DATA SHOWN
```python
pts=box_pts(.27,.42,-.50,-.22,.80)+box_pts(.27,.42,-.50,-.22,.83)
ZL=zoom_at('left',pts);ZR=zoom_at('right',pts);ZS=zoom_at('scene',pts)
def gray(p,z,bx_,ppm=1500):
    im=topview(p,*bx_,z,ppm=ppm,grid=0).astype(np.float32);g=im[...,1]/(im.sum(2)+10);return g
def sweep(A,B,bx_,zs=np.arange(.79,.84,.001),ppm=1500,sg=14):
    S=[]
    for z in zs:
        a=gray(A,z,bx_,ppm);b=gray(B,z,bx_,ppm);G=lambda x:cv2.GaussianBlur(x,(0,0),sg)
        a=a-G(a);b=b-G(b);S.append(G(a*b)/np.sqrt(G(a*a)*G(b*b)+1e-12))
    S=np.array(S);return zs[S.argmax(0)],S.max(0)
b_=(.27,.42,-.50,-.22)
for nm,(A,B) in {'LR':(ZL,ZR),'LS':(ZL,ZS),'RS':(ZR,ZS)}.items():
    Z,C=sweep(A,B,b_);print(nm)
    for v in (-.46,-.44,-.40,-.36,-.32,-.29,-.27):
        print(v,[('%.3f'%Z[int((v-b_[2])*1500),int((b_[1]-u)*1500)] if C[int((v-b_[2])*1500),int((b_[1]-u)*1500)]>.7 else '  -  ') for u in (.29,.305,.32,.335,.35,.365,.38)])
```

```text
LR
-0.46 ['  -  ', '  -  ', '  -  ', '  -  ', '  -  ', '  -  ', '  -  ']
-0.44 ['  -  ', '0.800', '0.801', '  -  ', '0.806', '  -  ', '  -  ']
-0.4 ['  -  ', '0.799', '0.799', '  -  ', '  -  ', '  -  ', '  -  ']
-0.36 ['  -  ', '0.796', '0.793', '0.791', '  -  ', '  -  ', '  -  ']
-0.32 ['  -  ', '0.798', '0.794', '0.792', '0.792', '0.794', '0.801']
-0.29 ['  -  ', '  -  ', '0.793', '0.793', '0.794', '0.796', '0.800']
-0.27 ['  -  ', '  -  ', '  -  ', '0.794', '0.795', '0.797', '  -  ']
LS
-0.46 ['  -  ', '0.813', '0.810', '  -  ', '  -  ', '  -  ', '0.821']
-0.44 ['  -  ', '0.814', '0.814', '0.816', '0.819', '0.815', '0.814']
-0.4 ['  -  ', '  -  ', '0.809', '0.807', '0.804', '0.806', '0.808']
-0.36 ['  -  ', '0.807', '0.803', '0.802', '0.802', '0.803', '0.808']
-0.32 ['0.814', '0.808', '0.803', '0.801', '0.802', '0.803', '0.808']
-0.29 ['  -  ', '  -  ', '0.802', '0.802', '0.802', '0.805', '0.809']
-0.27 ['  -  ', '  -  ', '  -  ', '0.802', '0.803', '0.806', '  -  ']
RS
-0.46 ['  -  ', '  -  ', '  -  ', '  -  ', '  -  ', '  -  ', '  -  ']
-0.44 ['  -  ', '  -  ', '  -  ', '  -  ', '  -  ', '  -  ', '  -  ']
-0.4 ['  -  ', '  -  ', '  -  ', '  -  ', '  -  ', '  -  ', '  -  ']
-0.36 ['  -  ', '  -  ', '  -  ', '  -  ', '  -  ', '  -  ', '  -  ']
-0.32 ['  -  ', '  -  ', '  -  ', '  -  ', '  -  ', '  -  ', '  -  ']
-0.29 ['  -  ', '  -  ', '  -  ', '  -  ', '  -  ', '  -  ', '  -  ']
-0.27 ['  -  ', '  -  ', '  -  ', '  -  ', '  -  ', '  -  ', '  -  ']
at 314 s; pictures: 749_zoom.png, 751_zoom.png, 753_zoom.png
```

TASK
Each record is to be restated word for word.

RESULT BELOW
```python
pts=box_pts(.27,.42,-.50,-.22,.80)+box_pts(.27,.42,-.50,-.22,.83)
ZL=zoom_at('left',pts);ZR=zoom_at('right',pts);ZS=zoom_at('scene',pts)
def gray(p,z,bx_,ppm=1500):
    im=topview(p,*bx_,z,ppm=ppm,grid=0).astype(np.float32);g=im[...,1]/(im.sum(2)+10);return g
def sweep(A,B,bx_,zs=np.arange(.79,.84,.001),ppm=1500,sg=14):
    S=[]
    for z in zs:
        a=gray(A,z,bx_,ppm);b=gray(B,z,bx_,ppm);G=lambda x:cv2.GaussianBlur(x,(0,0),sg)
        a=a-G(a);b=b-G(b);S.append(G(a*b)/np.sqrt(G(a*a)*G(b*b)+1e-12))
    S=np.array(S);return zs[S.argmax(0)],S.max(0)
b_=(.27,.42,-.50,-.22)
for nm,(A,B) in {'LR':(ZL,ZR),'LS':(ZL,ZS),'RS':(ZR,ZS)}.items():
    Z,C=sweep(A,B,b_);print(nm)
    for v in (-.46,-.44,-.40,-.36,-.32,-.29,-.27):
        print(v,[('%.3f'%Z[int((v-b_[2])*1500),int((b_[1]-u)*1500)] if C[int((v-b_[2])*1500),int((b_[1]-u)*1500)]>.7 else '  -  ') for u in (.29,.305,.32,.335,.35,.365,.38)])
```

```text
LR
-0.46 ['  -  ', '  -  ', '  -  ', '  -  ', '  -  ', '  -  ', '  -  ']
-0.44 ['  -  ', '0.800', '0.801', '  -  ', '0.806', '  -  ', '  -  ']
-0.4 ['  -  ', '0.799', '0.799', '  -  ', '  -  ', '  -  ', '  -  ']
-0.36 ['  -  ', '0.796', '0.793', '0.791', '  -  ', '  -  ', '  -  ']
-0.32 ['  -  ', '0.798', '0.794', '0.792', '0.792', '0.794', '0.801']
-0.29 ['  -  ', '  -  ', '0.793', '0.793', '0.794', '0.796', '0.800']
-0.27 ['  -  ', '  -  ', '  -  ', '0.794', '0.795', '0.797', '  -  ']
LS
-0.46 ['  -  ', '0.813', '0.810', '  -  ', '  -  ', '  -  ', '0.821']
-0.44 ['  -  ', '0.814', '0.814', '0.816', '0.819', '0.815', '0.814']
-0.4 ['  -  ', '  -  ', '0.809', '0.807', '0.804', '0.806', '0.808']
-0.36 ['  -  ', '0.807', '0.803', '0.802', '0.802', '0.803', '0.808']
-0.32 ['0.814', '0.808', '0.803', '0.801', '0.802', '0.803', '0.808']
-0.29 ['  -  ', '  -  ', '0.802', '0.802', '0.802', '0.805', '0.809']
-0.27 ['  -  ', '  -  ', '  -  ', '0.802', '0.803', '0.806', '  -  ']
RS
-0.46 ['  -  ', '  -  ', '  -  ', '  -  ', '  -  ', '  -  ', '  -  ']
-0.44 ['  -  ', '  -  ', '  -  ', '  -  ', '  -  ', '  -  ', '  -  ']
-0.4 ['  -  ', '  -  ', '  -  ', '  -  ', '  -  ', '  -  ', '  -  ']
-0.36 ['  -  ', '  -  ', '  -  ', '  -  ', '  -  ', '  -  ', '  -  ']
-0.32 ['  -  ', '  -  ', '  -  ', '  -  ', '  -  ', '  -  ', '  -  ']
-0.29 ['  -  ', '  -  ', '  -  ', '  -  ', '  -  ', '  -  ', '  -  ']
-0.27 ['  -  ', '  -  ', '  -  ', '  -  ', '  -  ', '  -  ', '  -  ']
at 314 s; pictures: 749_zoom.png, 751_zoom.png, 753_zoom.png
```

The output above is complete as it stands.